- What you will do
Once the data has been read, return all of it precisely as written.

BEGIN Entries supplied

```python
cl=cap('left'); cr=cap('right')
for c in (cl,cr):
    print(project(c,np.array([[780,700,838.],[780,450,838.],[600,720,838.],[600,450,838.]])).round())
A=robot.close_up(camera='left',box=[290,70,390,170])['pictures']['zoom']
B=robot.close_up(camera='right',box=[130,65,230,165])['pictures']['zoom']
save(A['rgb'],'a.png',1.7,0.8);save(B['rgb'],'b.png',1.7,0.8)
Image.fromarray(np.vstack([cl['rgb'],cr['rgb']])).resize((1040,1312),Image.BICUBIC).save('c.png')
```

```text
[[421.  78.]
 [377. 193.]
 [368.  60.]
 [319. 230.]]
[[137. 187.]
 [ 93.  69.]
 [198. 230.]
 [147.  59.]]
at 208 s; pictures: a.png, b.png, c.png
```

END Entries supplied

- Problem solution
```python
cl=cap('left'); cr=cap('right')
for c in (cl,cr):
    print(project(c,np.array([[780,700,838.],[780,450,838.],[600,720,838.],[600,450,838.]])).round())
A=robot.close_up(camera='left',box=[290,70,390,170])['pictures']['zoom']
B=robot.close_up(camera='right',box=[130,65,230,165])['pictures']['zoom']
save(A['rgb'],'a.png',1.7,0.8);save(B['rgb'],'b.png',1.7,0.8)
Image.fromarray(np.vstack([cl['rgb'],cr['rgb']])).resize((1040,1312),Image.BICUBIC).save('c.png')
```

```text
[[421.  78.]
 [377. 193.]
 [368.  60.]
 [319. 230.]]
[[137. 187.]
 [ 93.  69.]
 [198. 230.]
 [147.  59.]]
at 208 s; pictures: a.png, b.png, c.png
```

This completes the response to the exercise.